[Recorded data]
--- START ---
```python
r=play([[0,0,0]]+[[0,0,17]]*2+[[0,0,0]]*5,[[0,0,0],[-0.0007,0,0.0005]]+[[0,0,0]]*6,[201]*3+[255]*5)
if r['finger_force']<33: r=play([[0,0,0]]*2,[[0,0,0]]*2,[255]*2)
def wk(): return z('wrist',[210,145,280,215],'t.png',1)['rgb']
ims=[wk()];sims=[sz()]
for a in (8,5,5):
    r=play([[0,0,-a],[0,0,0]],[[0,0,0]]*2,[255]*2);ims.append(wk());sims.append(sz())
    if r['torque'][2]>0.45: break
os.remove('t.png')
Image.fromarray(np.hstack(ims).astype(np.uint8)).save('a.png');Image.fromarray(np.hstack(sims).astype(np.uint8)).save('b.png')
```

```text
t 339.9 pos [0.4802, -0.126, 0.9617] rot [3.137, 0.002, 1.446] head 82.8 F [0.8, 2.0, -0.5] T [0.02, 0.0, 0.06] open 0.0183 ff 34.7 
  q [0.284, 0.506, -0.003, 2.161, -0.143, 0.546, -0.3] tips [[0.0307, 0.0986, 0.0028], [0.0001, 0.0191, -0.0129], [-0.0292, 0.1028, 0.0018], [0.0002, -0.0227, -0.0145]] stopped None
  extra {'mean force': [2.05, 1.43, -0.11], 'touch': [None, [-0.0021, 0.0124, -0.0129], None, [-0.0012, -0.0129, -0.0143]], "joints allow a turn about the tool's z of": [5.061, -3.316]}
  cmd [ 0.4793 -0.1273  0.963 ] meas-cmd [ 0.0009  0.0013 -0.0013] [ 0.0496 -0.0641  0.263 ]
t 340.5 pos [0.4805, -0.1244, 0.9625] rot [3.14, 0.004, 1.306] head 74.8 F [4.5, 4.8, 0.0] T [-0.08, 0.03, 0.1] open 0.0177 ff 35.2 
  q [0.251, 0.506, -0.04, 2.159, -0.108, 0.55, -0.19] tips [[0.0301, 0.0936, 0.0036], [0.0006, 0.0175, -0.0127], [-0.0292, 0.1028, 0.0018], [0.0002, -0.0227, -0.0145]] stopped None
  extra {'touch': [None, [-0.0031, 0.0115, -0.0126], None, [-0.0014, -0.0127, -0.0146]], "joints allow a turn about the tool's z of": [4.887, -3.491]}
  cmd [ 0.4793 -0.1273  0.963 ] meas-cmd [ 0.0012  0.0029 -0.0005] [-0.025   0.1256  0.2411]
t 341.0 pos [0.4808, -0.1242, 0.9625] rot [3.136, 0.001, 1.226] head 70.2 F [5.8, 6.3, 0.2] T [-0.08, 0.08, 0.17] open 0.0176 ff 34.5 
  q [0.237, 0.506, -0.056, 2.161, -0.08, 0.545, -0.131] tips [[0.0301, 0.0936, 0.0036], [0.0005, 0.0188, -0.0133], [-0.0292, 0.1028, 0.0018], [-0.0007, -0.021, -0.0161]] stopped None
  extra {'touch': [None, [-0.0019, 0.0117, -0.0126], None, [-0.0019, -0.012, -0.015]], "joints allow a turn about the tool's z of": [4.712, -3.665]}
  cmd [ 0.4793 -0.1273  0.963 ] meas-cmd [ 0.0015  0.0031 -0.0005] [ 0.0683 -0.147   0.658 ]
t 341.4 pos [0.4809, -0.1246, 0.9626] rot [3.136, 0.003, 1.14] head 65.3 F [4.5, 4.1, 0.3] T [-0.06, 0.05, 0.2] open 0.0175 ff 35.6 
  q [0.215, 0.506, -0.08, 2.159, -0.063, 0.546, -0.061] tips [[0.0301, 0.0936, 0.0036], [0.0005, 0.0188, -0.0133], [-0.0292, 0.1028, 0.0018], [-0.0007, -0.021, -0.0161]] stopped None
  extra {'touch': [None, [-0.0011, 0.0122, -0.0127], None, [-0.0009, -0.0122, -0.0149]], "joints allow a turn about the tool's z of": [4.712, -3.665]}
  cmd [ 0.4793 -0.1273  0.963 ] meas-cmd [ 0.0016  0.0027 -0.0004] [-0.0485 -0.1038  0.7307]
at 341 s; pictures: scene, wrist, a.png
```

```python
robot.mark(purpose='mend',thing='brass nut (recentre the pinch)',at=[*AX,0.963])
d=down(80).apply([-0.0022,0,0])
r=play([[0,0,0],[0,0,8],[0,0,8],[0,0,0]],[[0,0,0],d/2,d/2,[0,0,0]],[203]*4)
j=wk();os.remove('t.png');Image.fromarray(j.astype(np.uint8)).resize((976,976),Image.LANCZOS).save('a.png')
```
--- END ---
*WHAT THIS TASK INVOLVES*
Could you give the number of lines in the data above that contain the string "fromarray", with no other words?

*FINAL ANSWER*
2